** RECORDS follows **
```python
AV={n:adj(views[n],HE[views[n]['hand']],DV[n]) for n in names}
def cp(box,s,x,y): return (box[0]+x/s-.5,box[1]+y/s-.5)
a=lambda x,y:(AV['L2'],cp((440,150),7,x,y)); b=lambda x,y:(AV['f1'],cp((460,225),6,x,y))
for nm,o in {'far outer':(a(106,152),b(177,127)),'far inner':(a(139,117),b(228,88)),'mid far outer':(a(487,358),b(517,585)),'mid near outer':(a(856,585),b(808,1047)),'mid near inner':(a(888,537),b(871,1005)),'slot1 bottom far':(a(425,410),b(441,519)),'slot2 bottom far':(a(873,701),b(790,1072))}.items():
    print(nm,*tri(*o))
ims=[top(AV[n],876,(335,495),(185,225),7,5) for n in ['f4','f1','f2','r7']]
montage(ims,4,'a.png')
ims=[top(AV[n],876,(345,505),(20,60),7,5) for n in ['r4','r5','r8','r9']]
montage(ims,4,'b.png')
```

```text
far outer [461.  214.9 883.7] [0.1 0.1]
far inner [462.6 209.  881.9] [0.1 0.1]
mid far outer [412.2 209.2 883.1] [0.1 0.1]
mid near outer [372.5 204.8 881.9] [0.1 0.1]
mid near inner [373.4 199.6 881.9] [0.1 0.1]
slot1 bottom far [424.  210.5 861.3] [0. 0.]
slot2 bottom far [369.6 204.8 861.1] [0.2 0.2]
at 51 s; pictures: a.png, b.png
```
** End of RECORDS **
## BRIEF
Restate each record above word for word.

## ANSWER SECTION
```python
AV={n:adj(views[n],HE[views[n]['hand']],DV[n]) for n in names}
def cp(box,s,x,y): return (box[0]+x/s-.5,box[1]+y/s-.5)
a=lambda x,y:(AV['L2'],cp((440,150),7,x,y)); b=lambda x,y:(AV['f1'],cp((460,225),6,x,y))
for nm,o in {'far outer':(a(106,152),b(177,127)),'far inner':(a(139,117),b(228,88)),'mid far outer':(a(487,358),b(517,585)),'mid near outer':(a(856,585),b(808,1047)),'mid near inner':(a(888,537),b(871,1005)),'slot1 bottom far':(a(425,410),b(441,519)),'slot2 bottom far':(a(873,701),b(790,1072))}.items():
    print(nm,*tri(*o))
ims=[top(AV[n],876,(335,495),(185,225),7,5) for n in ['f4','f1','f2','r7']]
montage(ims,4,'a.png')
ims=[top(AV[n],876,(345,505),(20,60),7,5) for n in ['r4','r5','r8','r9']]
montage(ims,4,'b.png')
```

```text
far outer [461.  214.9 883.7] [0.1 0.1]
far inner [462.6 209.  881.9] [0.1 0.1]
mid far outer [412.2 209.2 883.1] [0.1 0.1]
mid near outer [372.5 204.8 881.9] [0.1 0.1]
mid near inner [373.4 199.6 881.9] [0.1 0.1]
slot1 bottom far [424.  210.5 861.3] [0. 0.]
slot2 bottom far [369.6 204.8 861.1] [0.2 0.2]
at 51 s; pictures: a.png, b.png
```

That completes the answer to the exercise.